Callaway Clifton W, Menegazzi James J
University of Pittsburgh, School of Medicine, Pittsburgh, Pennsylvania 15213, USA.
Curr Opin Crit Care. 2005 Jun;11(3):192-9. doi: 10.1097/01.ccx.0000161725.71211.42.
Ventricular fibrillation occurs during many cases of cardiac arrest and is treated with rescue shocks. Coarse ventricular fibrillation occurs earlier after the onset of cardiac arrest and is more likely to be converted to an organized rhythm with pulses by rescue shocks. Less organized or fine ventricular fibrillation occurs later, has less power concentrated within narrow frequency bands and lower amplitude, and is less likely to be converted to an organized rhythm by rescue shocks. Quantitative analysis of the ventricular fibrillation waveform may distinguish coarse ventricular fibrillation from fine ventricular fibrillation, allowing more appropriate delivery of rescue shocks.

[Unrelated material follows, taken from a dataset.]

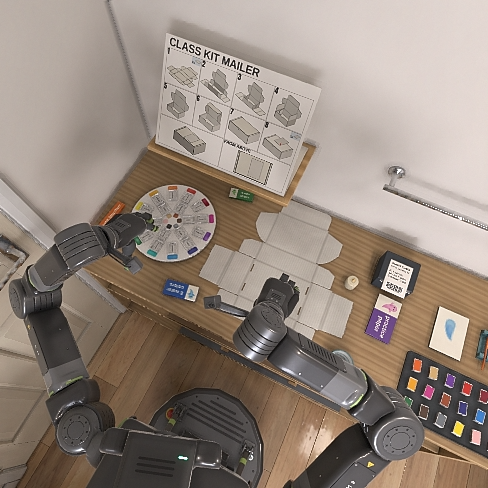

A variety of studies in animals and humans indicate that there is underlying structure within the ventricular fibrillation waveform. Highly organized or coarse ventricular fibrillation is characterized by large power contributions from a few component frequencies and higher amplitude. Amplitude, decomposition into power spectra, or probability-based, nonlinear measures all can quantify the organization of human ventricular fibrillation waveforms. Clinical data have accumulated that these quantitative measures, or combinations of these measures, can predict the likelihood of rescue shock success, restoration of circulation, and survival to hospital discharge.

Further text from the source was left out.